(Expansión) – On May 4, at the president’s morning conference, the Package Against Inflation and Scarcity (PACIC) was presented, which includes four main strategies.
They are properly: the production strategy, aimed at increasing the food supply and the gasoline subsidy; the distribution strategy, which revolves around not increasing transport rates (road and rail tolls) and strengthening the road safety strategy; the foreign trade strategy, with zero import tariffs for 21 of the 24 products of the basic basket and five strategic inputs and, finally; other measures, such as private participation in the PACIC ( ) and the commitment not to increase the prices of Telmex and Telcel services.
For this program to be considered successful, a containment should be observed in the evolution of the price level of the 24 essential products (basic basket Profeco) considered in the PACIC. To date, no significant containment has been observed in the evolution of the prices of these items. More generally, food inflation went from 13.72% in April 2022 -prior to the PACIC announcement- to 15.22% in the first week of July.
When talking about program evaluation, it is also important to consider a counterfactual scenario. In this case, the counterfactual scenario is configured through the following question: what would the observed inflation be in the absence of the PACIC? At the time of announcing the PACIC, the Ministry of Finance and Public Credit (SHCP) anticipated that without the stabilization of the price of gasoline from the IEPS and the additional stimuli, inflation in the first half of April and not 7.7%, as it turned out back then.
It seems to me of great importance to point out that this containment in inflation indicated by the SHCP is due to the direct impact -arithmetic- of the stabilization of the price of gasoline in the inflation component. It is clear that in the absence of these stimuli, inflation would be higher than what we have been observing, what is not clear is, on the one hand, whether these stimuli and the rest of the strategies in the PACIC have had a second-order impact – not direct- on observed inflation, specifically on food inflation and, on the other hand, if the PACIC in general is a cost-effective strategy.
Regarding the impact on food inflation, in addition to the previously mentioned increase in percentage points, the incidence of food on general inflation has also increased in the reference period.

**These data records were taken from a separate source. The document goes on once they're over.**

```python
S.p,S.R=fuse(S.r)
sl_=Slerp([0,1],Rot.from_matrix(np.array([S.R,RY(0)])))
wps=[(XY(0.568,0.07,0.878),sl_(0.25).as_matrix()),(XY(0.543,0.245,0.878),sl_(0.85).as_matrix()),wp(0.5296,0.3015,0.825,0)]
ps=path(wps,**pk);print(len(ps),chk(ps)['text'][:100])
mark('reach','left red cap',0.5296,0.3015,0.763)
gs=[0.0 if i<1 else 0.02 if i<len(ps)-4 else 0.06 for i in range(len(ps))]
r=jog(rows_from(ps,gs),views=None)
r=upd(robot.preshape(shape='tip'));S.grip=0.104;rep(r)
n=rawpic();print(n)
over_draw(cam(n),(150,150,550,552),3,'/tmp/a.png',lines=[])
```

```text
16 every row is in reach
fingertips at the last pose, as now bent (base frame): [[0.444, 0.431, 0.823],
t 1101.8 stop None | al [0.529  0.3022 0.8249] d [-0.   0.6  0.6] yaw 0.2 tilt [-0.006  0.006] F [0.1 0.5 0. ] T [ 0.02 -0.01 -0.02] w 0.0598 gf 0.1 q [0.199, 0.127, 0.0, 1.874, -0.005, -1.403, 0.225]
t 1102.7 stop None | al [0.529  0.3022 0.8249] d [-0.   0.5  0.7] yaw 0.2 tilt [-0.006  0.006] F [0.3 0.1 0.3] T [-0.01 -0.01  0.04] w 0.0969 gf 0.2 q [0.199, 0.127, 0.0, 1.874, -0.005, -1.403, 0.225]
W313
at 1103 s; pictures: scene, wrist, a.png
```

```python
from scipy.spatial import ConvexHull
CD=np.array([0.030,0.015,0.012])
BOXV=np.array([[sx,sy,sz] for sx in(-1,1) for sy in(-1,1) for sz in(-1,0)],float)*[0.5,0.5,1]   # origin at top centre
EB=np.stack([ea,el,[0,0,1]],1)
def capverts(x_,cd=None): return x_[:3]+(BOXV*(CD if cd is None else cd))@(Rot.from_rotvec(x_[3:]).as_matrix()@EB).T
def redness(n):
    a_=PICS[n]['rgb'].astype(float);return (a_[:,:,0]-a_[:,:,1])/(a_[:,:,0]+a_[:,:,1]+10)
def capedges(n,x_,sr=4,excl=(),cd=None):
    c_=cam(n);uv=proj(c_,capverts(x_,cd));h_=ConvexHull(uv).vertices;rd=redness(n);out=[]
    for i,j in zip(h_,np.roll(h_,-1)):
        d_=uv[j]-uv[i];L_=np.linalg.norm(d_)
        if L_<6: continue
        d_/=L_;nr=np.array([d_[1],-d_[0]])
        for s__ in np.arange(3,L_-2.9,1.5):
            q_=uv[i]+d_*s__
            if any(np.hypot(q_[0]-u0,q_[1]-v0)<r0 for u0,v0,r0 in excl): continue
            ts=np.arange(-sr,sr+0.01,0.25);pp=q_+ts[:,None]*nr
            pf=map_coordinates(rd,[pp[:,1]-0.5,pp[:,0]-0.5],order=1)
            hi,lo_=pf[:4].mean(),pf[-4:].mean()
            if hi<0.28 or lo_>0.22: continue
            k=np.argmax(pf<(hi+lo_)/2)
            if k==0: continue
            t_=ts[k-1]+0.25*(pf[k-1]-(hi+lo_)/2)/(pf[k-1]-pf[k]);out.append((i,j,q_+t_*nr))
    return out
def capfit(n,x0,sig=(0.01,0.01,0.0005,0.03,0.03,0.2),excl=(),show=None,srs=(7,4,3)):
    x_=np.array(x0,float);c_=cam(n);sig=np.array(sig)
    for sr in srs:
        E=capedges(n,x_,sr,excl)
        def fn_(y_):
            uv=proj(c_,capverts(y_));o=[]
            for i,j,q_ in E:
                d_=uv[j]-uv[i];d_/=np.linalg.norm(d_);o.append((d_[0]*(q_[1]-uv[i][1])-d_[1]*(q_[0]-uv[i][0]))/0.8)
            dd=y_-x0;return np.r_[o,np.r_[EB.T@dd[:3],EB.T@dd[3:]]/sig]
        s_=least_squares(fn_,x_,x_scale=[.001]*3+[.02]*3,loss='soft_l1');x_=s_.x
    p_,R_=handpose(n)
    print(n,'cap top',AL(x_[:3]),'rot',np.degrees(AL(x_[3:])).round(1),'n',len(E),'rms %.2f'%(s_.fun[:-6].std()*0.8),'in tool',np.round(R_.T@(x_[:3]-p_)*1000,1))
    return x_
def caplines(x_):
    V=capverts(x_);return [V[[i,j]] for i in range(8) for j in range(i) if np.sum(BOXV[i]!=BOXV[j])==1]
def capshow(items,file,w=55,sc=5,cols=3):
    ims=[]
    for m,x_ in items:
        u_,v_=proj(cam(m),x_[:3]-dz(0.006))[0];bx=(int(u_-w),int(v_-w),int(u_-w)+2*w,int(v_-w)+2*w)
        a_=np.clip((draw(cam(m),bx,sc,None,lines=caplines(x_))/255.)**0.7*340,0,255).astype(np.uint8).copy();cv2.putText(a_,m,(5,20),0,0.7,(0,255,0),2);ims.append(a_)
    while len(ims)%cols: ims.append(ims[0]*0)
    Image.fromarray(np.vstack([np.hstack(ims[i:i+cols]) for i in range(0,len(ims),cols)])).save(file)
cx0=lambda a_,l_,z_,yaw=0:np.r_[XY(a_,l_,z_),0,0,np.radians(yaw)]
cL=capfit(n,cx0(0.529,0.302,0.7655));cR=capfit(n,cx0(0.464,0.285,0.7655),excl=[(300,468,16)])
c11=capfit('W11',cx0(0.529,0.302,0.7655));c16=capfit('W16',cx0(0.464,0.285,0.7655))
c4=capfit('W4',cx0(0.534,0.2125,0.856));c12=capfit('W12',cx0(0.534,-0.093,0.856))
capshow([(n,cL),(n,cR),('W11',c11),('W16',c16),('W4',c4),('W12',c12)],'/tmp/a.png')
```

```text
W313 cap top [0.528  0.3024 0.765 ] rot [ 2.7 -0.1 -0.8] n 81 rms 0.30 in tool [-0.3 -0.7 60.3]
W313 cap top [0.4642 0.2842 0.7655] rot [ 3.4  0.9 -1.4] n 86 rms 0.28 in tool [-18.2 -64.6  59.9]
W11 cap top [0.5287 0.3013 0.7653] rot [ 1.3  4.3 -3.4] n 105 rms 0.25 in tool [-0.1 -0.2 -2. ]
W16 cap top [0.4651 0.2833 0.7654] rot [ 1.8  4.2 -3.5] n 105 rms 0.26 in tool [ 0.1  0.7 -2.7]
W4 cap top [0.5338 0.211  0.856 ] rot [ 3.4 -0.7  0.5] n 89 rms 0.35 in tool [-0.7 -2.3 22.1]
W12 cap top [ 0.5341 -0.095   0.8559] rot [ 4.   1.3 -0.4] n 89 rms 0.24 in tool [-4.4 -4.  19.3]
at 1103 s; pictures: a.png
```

As to whether PACIC is a cost-effective strategy, a much broader discussion is needed on what other strategies or programs could have been implemented to counteract the general increase in food prices, or to contain the drop in purchasing power, specifically that of lower-income households, where a greater proportion of disposable income is allocated to the consumption of the basic food basket.
In budgetary terms, the resources allocated to the PACIC are concentrated mainly on the gasoline subsidy, which, although it has an impact on observed general inflation, there is no evidence that it has an impact on food price containment.
In addition, the PACIC is configured as a short-term plan that does not offer solutions to structural flaws in the configuration of prices in the country’s markets, such as the link between organized crime and the food system or the presence of market power of companies. .
The Working Group on Violence and Food of the Latin American Food, Culture and Society Network increased links between organized crime and the food system, with practices such as extortion of specific food producers, collection of floor fees from merchants, displacement merchandise, control of specific points of sale, arbitrary fixing of food prices, among others.
Regarding the market power of companies, that is, their ability to set price levels higher than those that would exist in a competitive environment, I return to the findings of a study on the impact that market power has on the well-being of consumers. Mexican homes.
The study finds that Mexican households pay an average premium of 98.23% for the existence of market power, which represents a welfare loss in Mexican households of 15.7% of their income on average, with regressive effects, at reduce the budget of the poorest households by 30.9%.
Correcting these two structural flaws implies a much greater challenge, in budgetary and implementation terms, than the short-term decision to cap the price of gasoline from public resources, where it never hurts to remember that the subsidized gasoline to households of higher earnings. Could it be that the well-being of Mexicans always has to be subject to the short-term reputation of the current president?